Another timely LotusLive reality check from Nick Shelness; see the full post
Thus it remains to be seen which of the following customers want:
- A seamless choice between functionally identical on-premise and cloud-based services as is the case with Microsoft’s on-premise server and online service offerings, and IBM’s Domino server and LotusLive Notes service, or
- A wholly new and functionally different offering on-premise and online. This will be the case with IBM’s on-premise servers (Domino, Sametime, QuickR, Connections), and LotusLive Engage.
The jury will be out for some time on this one.
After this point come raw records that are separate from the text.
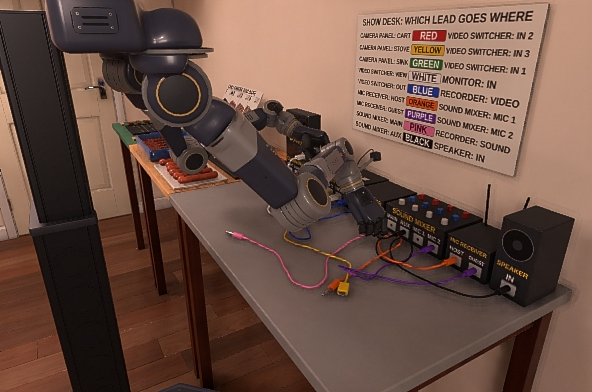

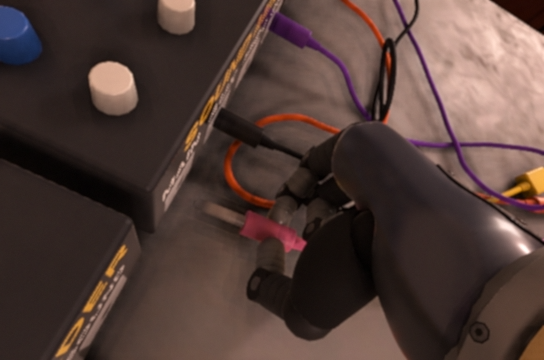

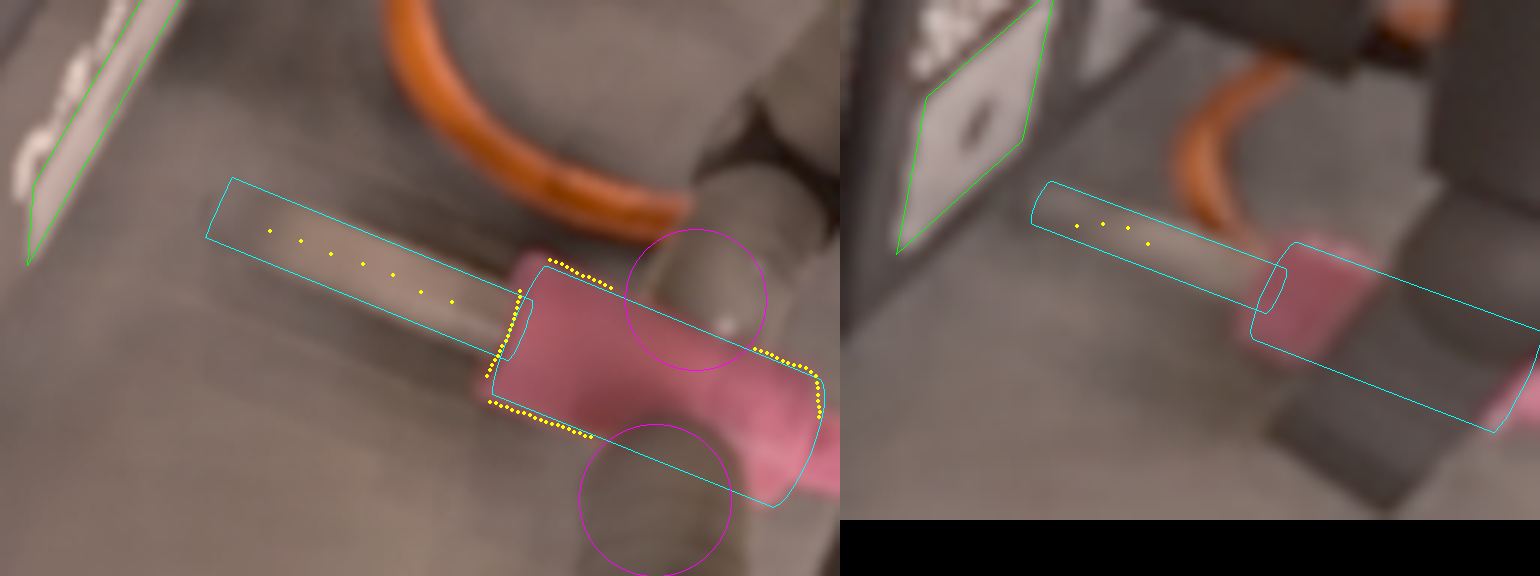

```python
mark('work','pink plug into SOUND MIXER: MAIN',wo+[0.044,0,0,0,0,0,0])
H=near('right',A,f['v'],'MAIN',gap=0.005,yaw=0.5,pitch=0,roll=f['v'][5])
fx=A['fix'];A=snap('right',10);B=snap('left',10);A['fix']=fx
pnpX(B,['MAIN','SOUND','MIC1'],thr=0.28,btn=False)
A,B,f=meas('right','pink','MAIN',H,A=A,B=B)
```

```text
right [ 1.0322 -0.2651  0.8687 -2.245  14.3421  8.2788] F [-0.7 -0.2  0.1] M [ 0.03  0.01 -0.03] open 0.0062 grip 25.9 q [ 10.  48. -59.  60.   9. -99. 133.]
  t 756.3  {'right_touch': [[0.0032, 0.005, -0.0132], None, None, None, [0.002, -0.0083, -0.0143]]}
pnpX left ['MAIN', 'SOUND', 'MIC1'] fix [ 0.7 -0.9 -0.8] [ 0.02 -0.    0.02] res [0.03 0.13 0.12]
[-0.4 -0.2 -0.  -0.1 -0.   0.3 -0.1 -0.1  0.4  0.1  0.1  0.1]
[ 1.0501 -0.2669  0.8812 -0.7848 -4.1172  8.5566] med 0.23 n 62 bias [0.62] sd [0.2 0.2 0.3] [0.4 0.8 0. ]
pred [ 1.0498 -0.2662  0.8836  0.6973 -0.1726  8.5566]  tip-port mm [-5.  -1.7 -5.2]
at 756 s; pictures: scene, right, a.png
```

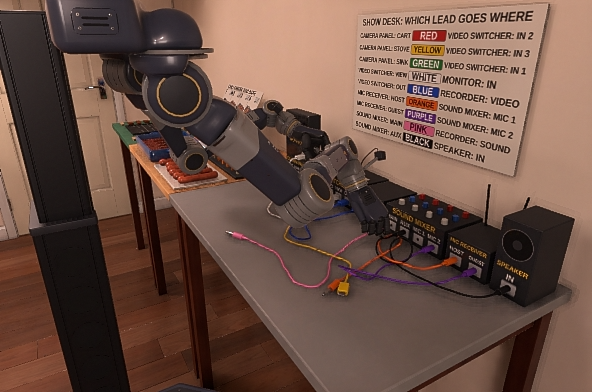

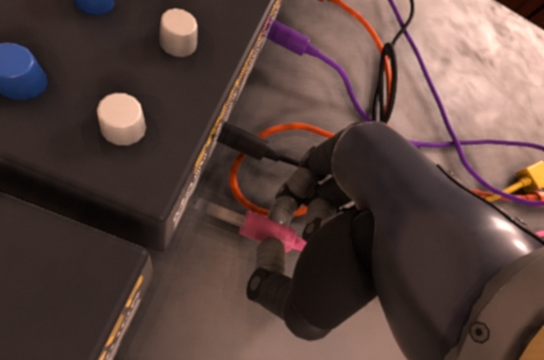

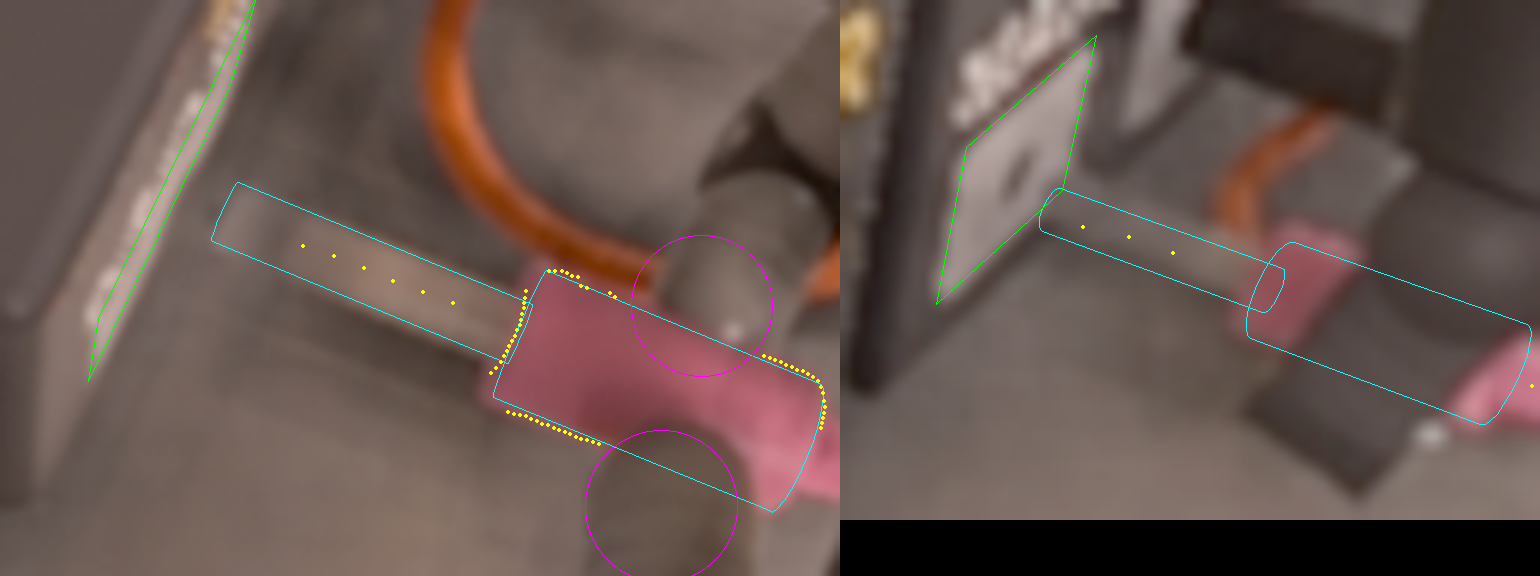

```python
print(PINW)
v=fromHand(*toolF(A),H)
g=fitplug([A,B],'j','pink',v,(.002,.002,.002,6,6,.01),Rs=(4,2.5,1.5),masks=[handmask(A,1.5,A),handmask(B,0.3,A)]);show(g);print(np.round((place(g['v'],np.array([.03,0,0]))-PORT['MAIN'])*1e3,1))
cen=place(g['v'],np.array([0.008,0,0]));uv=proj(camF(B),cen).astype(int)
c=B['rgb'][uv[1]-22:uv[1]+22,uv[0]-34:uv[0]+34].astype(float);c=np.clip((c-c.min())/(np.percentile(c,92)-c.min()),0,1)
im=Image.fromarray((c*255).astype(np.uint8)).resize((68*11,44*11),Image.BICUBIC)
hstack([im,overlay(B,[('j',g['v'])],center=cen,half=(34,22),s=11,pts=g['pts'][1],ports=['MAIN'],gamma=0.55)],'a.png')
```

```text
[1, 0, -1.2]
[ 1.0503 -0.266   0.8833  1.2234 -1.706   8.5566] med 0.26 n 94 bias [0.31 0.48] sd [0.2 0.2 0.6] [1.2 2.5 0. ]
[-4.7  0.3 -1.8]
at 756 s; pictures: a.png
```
It looks like at least some parts of the jury won’t be out for long; e.g., see this Forrester post: Exchange 2010: Tier Your Workforce, Split Your Domain, Save Money – an excerpt:
Exchange 2010 is the first product that Microsoft has engineered to run as well in the cloud as on-premise. That means it will be easier to split your domain and run a single managed environment (meaning one admin console, one archiving management tool set, one legal hold implementation, one message filtering solution) across an on-premise and cloud-based implementation.
And that means a Fortune-class company can keep its high-volume mailboxes on-premise while taking advantages of the higher degree of automation, direct-attached storage, and new functionality of Exchange 2010. But it can also move occasional users that can get by with a small mailbox and Web email client (which they are probably using at home anyway) to a cloud provider (Microsoft itself, or a provider like USA.NET, AT&T, or LiveOffice.com).
That approach won’t be as practical, for organizations that have to contend with different sets of capabilities, user experience models, and third-party tools, for on-prem and online users.